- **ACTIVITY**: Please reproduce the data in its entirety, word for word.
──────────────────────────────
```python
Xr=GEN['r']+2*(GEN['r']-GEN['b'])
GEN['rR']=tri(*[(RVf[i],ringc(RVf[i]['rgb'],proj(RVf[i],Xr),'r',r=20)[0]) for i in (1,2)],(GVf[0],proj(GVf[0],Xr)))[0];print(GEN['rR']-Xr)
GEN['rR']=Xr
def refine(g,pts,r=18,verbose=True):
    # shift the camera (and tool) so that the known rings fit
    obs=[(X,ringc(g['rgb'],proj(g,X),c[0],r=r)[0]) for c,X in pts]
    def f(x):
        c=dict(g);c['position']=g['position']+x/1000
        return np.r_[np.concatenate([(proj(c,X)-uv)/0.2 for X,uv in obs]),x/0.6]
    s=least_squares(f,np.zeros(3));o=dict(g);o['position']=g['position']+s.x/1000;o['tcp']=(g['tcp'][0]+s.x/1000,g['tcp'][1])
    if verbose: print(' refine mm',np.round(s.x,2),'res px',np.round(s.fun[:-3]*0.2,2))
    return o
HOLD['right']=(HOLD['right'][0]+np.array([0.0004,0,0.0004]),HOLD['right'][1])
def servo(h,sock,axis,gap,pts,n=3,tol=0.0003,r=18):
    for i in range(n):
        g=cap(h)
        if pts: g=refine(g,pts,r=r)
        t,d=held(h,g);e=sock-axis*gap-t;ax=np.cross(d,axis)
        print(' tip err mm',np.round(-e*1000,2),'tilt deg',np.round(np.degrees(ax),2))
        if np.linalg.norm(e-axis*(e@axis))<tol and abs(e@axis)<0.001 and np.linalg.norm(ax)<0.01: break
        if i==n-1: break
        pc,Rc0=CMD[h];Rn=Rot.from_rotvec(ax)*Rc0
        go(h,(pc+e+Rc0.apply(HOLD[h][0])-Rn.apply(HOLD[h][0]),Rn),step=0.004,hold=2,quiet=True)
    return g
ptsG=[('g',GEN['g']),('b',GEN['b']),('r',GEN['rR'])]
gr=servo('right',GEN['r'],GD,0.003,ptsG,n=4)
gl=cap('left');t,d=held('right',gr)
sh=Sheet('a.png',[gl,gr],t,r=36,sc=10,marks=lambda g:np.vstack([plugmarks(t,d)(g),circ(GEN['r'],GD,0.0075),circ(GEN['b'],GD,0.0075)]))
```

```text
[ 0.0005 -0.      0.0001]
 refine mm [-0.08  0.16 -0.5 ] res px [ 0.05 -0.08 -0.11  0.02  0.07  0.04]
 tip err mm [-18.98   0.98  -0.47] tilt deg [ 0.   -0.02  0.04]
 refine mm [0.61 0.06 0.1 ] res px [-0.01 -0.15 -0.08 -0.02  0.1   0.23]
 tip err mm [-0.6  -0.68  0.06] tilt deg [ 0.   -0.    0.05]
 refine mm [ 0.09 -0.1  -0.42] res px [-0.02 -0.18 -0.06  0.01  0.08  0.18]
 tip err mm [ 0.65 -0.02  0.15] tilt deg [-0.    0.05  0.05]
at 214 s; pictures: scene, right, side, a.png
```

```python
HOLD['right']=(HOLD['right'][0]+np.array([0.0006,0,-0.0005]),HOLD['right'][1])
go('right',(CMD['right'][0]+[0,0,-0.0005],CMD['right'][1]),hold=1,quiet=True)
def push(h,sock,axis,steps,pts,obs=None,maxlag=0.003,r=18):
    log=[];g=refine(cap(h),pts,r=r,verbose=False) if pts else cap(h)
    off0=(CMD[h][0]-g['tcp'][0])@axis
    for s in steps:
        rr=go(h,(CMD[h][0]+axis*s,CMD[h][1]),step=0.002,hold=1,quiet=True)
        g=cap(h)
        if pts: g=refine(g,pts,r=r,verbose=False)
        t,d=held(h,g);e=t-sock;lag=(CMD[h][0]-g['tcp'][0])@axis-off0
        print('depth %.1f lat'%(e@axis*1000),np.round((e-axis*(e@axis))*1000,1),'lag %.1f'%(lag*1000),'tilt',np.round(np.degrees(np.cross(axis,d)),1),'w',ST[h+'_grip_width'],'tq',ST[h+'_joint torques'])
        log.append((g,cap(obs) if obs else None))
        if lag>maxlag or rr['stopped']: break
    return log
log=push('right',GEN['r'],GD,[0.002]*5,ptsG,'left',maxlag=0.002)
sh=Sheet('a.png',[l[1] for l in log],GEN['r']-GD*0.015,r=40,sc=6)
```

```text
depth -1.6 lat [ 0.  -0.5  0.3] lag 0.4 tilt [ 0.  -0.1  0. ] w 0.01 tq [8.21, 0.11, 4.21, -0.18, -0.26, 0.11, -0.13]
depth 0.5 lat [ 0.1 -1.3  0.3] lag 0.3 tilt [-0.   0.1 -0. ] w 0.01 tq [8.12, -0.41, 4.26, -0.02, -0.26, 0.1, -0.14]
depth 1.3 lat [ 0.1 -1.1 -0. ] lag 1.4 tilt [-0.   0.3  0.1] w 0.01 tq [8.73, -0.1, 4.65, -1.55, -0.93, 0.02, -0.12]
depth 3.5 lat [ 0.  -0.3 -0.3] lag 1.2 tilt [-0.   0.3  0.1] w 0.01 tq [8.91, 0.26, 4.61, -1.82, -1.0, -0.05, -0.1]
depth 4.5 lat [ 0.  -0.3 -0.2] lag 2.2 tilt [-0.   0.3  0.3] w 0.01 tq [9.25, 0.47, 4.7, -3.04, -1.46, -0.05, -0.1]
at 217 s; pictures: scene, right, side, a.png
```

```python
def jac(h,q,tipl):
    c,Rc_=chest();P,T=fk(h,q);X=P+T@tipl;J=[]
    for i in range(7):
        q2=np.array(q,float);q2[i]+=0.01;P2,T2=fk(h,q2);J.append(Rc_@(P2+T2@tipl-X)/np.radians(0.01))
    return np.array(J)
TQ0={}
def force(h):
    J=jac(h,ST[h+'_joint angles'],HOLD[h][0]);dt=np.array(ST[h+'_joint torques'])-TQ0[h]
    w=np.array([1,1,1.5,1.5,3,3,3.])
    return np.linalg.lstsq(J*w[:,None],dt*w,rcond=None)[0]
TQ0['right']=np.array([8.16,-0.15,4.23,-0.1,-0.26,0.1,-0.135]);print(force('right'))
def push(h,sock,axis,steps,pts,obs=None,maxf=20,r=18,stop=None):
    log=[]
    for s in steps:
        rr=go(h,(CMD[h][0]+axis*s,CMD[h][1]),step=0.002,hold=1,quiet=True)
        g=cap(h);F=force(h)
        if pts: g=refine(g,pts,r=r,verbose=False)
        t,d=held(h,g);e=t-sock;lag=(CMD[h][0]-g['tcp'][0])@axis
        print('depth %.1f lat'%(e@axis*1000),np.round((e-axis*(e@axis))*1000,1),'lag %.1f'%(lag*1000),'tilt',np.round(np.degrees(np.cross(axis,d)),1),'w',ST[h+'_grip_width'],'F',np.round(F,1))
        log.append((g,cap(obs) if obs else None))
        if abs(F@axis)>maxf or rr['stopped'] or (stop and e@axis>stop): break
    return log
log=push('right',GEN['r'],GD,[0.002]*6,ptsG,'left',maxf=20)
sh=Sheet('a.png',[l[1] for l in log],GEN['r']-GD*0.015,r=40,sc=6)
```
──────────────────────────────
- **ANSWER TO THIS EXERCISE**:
```python
Xr=GEN['r']+2*(GEN['r']-GEN['b'])
GEN['rR']=tri(*[(RVf[i],ringc(RVf[i]['rgb'],proj(RVf[i],Xr),'r',r=20)[0]) for i in (1,2)],(GVf[0],proj(GVf[0],Xr)))[0];print(GEN['rR']-Xr)
GEN['rR']=Xr
def refine(g,pts,r=18,verbose=True):
    # shift the camera (and tool) so that the known rings fit
    obs=[(X,ringc(g['rgb'],proj(g,X),c[0],r=r)[0]) for c,X in pts]
    def f(x):
        c=dict(g);c['position']=g['position']+x/1000
        return np.r_[np.concatenate([(proj(c,X)-uv)/0.2 for X,uv in obs]),x/0.6]
    s=least_squares(f,np.zeros(3));o=dict(g);o['position']=g['position']+s.x/1000;o['tcp']=(g['tcp'][0]+s.x/1000,g['tcp'][1])
    if verbose: print(' refine mm',np.round(s.x,2),'res px',np.round(s.fun[:-3]*0.2,2))
    return o
HOLD['right']=(HOLD['right'][0]+np.array([0.0004,0,0.0004]),HOLD['right'][1])
def servo(h,sock,axis,gap,pts,n=3,tol=0.0003,r=18):
    for i in range(n):
        g=cap(h)
        if pts: g=refine(g,pts,r=r)
        t,d=held(h,g);e=sock-axis*gap-t;ax=np.cross(d,axis)
        print(' tip err mm',np.round(-e*1000,2),'tilt deg',np.round(np.degrees(ax),2))
        if np.linalg.norm(e-axis*(e@axis))<tol and abs(e@axis)<0.001 and np.linalg.norm(ax)<0.01: break
        if i==n-1: break
        pc,Rc0=CMD[h];Rn=Rot.from_rotvec(ax)*Rc0
        go(h,(pc+e+Rc0.apply(HOLD[h][0])-Rn.apply(HOLD[h][0]),Rn),step=0.004,hold=2,quiet=True)
    return g
ptsG=[('g',GEN['g']),('b',GEN['b']),('r',GEN['rR'])]
gr=servo('right',GEN['r'],GD,0.003,ptsG,n=4)
gl=cap('left');t,d=held('right',gr)
sh=Sheet('a.png',[gl,gr],t,r=36,sc=10,marks=lambda g:np.vstack([plugmarks(t,d)(g),circ(GEN['r'],GD,0.0075),circ(GEN['b'],GD,0.0075)]))
```

```text
[ 0.0005 -0.      0.0001]
 refine mm [-0.08  0.16 -0.5 ] res px [ 0.05 -0.08 -0.11  0.02  0.07  0.04]
 tip err mm [-18.98   0.98  -0.47] tilt deg [ 0.   -0.02  0.04]
 refine mm [0.61 0.06 0.1 ] res px [-0.01 -0.15 -0.08 -0.02  0.1   0.23]
 tip err mm [-0.6  -0.68  0.06] tilt deg [ 0.   -0.    0.05]
 refine mm [ 0.09 -0.1  -0.42] res px [-0.02 -0.18 -0.06  0.01  0.08  0.18]
 tip err mm [ 0.65 -0.02  0.15] tilt deg [-0.    0.05  0.05]
at 214 s; pictures: scene, right, side, a.png
```

```python
HOLD['right']=(HOLD['right'][0]+np.array([0.0006,0,-0.0005]),HOLD['right'][1])
go('right',(CMD['right'][0]+[0,0,-0.0005],CMD['right'][1]),hold=1,quiet=True)
def push(h,sock,axis,steps,pts,obs=None,maxlag=0.003,r=18):
    log=[];g=refine(cap(h),pts,r=r,verbose=False) if pts else cap(h)
    off0=(CMD[h][0]-g['tcp'][0])@axis
    for s in steps:
        rr=go(h,(CMD[h][0]+axis*s,CMD[h][1]),step=0.002,hold=1,quiet=True)
        g=cap(h)
        if pts: g=refine(g,pts,r=r,verbose=False)
        t,d=held(h,g);e=t-sock;lag=(CMD[h][0]-g['tcp'][0])@axis-off0
        print('depth %.1f lat'%(e@axis*1000),np.round((e-axis*(e@axis))*1000,1),'lag %.1f'%(lag*1000),'tilt',np.round(np.degrees(np.cross(axis,d)),1),'w',ST[h+'_grip_width'],'tq',ST[h+'_joint torques'])
        log.append((g,cap(obs) if obs else None))
        if lag>maxlag or rr['stopped']: break
    return log
log=push('right',GEN['r'],GD,[0.002]*5,ptsG,'left',maxlag=0.002)
sh=Sheet('a.png',[l[1] for l in log],GEN['r']-GD*0.015,r=40,sc=6)
```

```text
depth -1.6 lat [ 0.  -0.5  0.3] lag 0.4 tilt [ 0.  -0.1  0. ] w 0.01 tq [8.21, 0.11, 4.21, -0.18, -0.26, 0.11, -0.13]
depth 0.5 lat [ 0.1 -1.3  0.3] lag 0.3 tilt [-0.   0.1 -0. ] w 0.01 tq [8.12, -0.41, 4.26, -0.02, -0.26, 0.1, -0.14]
depth 1.3 lat [ 0.1 -1.1 -0. ] lag 1.4 tilt [-0.   0.3  0.1] w 0.01 tq [8.73, -0.1, 4.65, -1.55, -0.93, 0.02, -0.12]
depth 3.5 lat [ 0.  -0.3 -0.3] lag 1.2 tilt [-0.   0.3  0.1] w 0.01 tq [8.91, 0.26, 4.61, -1.82, -1.0, -0.05, -0.1]
depth 4.5 lat [ 0.  -0.3 -0.2] lag 2.2 tilt [-0.   0.3  0.3] w 0.01 tq [9.25, 0.47, 4.7, -3.04, -1.46, -0.05, -0.1]
at 217 s; pictures: scene, right, side, a.png
```

```python
def jac(h,q,tipl):
    c,Rc_=chest();P,T=fk(h,q);X=P+T@tipl;J=[]
    for i in range(7):
        q2=np.array(q,float);q2[i]+=0.01;P2,T2=fk(h,q2);J.append(Rc_@(P2+T2@tipl-X)/np.radians(0.01))
    return np.array(J)
TQ0={}
def force(h):
    J=jac(h,ST[h+'_joint angles'],HOLD[h][0]);dt=np.array(ST[h+'_joint torques'])-TQ0[h]
    w=np.array([1,1,1.5,1.5,3,3,3.])
    return np.linalg.lstsq(J*w[:,None],dt*w,rcond=None)[0]
TQ0['right']=np.array([8.16,-0.15,4.23,-0.1,-0.26,0.1,-0.135]);print(force('right'))
def push(h,sock,axis,steps,pts,obs=None,maxf=20,r=18,stop=None):
    log=[]
    for s in steps:
        rr=go(h,(CMD[h][0]+axis*s,CMD[h][1]),step=0.002,hold=1,quiet=True)
        g=cap(h);F=force(h)
        if pts: g=refine(g,pts,r=r,verbose=False)
        t,d=held(h,g);e=t-sock;lag=(CMD[h][0]-g['tcp'][0])@axis
        print('depth %.1f lat'%(e@axis*1000),np.round((e-axis*(e@axis))*1000,1),'lag %.1f'%(lag*1000),'tilt',np.round(np.degrees(np.cross(axis,d)),1),'w',ST[h+'_grip_width'],'F',np.round(F,1))
        log.append((g,cap(obs) if obs else None))
        if abs(F@axis)>maxf or rr['stopped'] or (stop and e@axis>stop): break
    return log
log=push('right',GEN['r'],GD,[0.002]*6,ptsG,'left',maxf=20)
sh=Sheet('a.png',[l[1] for l in log],GEN['r']-GD*0.015,r=40,sc=6)
```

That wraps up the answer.